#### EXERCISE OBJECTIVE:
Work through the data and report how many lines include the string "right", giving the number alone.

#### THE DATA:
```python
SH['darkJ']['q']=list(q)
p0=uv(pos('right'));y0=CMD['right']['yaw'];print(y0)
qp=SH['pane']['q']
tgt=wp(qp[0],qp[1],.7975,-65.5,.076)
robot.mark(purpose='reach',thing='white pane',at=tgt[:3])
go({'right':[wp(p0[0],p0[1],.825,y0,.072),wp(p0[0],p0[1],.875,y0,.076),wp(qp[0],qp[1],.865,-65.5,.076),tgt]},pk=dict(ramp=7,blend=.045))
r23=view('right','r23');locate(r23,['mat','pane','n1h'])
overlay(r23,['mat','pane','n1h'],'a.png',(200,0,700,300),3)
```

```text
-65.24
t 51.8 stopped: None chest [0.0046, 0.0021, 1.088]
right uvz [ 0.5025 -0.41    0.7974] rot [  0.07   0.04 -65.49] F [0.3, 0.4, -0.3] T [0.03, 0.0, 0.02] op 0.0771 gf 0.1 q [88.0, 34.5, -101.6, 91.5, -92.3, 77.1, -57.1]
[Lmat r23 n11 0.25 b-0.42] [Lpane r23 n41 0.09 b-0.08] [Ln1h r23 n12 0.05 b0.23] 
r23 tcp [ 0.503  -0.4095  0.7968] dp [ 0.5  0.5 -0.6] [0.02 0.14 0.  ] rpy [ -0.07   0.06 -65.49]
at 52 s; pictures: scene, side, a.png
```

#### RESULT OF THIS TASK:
4